НАСТОЯЩЕЕ
Кто сражается с
чудовищами,
тому следует остерегаться,
чтобы
самому при этом не стать
чудовищем.
(Ф. Ницше)
Брайан
— Ну и рожа… — усмехнувшись своему
отражению в зеркале, склоняюсь над раковиной и плещу себе в лицо
очередную порцию ледяной воды, чтобы хотя бы снаружи выглядеть не
таким ничтожным, каким я себя чувствую внутри.
Вчерашнее сборище головорезов, среди
которых был и ваш покорный слуга, больше походило на оргию, чем
празднование дня рождения Папы. Машинально кривлюсь, вспоминая его
отеческие похлопывания по плечу в знак одобрения за проворачивание
очередного грязного дельца. Меня накрывает рвотный рефлекс каждый
раз, когда я вынужден произносить слово «папа» не по прямому
назначению.
Прости, отец. Надеюсь, ты будешь
мной гордиться.
Когда-нибудь. Там.
Чересчур долго полощу рот, как будто
это поможет очистить мои мысли, и усердно намыливаю руки, чтобы
смыть с них невидимый слой грязи, в которой я барахтаюсь по
собственной воле.
Опираюсь на край раковины и опускаю
равнодушный взгляд вниз, когда на мой живот по-хозяйски
укладываются ладони с умелыми пальцами Ханны. Она – мой бонус за
времяпровождение в одном из самых могущественных преступных кланов
Калифорнии, а ещё она – дочь Папы, иметь которую – особый вид
удовольствия. И под «иметь» я имею в виду не только наши постельные
аттракционы, во время которых меня не покидает чувство, что я –
герой «Шоу Трумана[1]». Каждый раз, когда она пытается изогнуться в
выгодном для неё ракурсе или артистично стонать в лучших традициях
порнофильмов, я так и жду, что за спиной раздастся: «Стоп.
Снято!».
Всё здесь фальшивое, как и я сам, но
цель оправдывает средства. За три года я привык. Вся моя жизнь
после двадцати стала выглядеть, как восхождение на Эверест:
изнуряюще, сложно, местами болезненно, иногда с потерями членов
своей команды, но, когда вскарабкиваешься на вершину, понимаешь,
что оно того стоило. Ради этого я и живу.
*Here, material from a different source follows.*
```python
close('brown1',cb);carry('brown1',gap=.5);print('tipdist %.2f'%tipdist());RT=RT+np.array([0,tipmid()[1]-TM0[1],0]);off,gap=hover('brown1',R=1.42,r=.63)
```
Перехватываю ладонь девушки в тот
момент, когда она ныряет за резинку моих трусов. Встречаюсь с её
озадаченным взглядом в зеркале и поясняю свой жест:
— Опаздываю на встречу с твоим
отцом.
— Брай, да брось. После вчерашнего
он наверняка будет отсыпаться до обеда, — томно шепчет Ханна и,
обдав мою спину горячим дыханием, начинает искусно вырисовывать на
ней языком карту Европы, не иначе.
Я не железный. Секс с этой
симпатичной малышкой довольно неплох, и утренняя разрядка мне бы
сейчас точно не повредила, но я и правда тороплюсь. Меня разбудил
звонок Генри Купера, подручного Папы. А если звонит он лично,
значит случилась какая-то хрень.
Целую каждый её пальчик по
отдельности, нацепив тот вид многообещающей улыбки, который на неё
действует безотказно. Уверен, в её умной головке уже вертится план
по моему окольцеванию. Этому не бывать, но знать ей об этом совсем
необязательно.
Пока Ханна нежится в пене с
ароматом, сводящим мои скулы, достаю из тайника секретный телефон,
вставляю сим-карту, спрятанную в кулоне с ликом Богородицы на моей
шее, и отправляю нужному адресату традиционное SMS, без которого
через двадцать четыре часа моё имя тотчас вычеркнут из списка
сотрудников, а заодно сотрут всю мою биографию в целях безопасности
страны, и я стану никем. Призраком. Такова моя жизнь. И я
осознавал, на что иду, когда принимал присягу и ставил свою подпись
в контракте.
Хватаю с вешалки первую попавшуюся
рубашку и бежевые брюки, отключаю все глушилки прослушки и скрытых
камер, чтобы в доме даже муха не пролетела без моего ведома, и
спешу в гараж к ещё одному бонусу, который я заработал потом и
кровью, находясь в подчинении Папы. Серебристый спорткар Porsche –
моя награда за то, что я спас жизнь этому ублюдку. Разумеется, всё
было мастерски подстроено моими ребятами.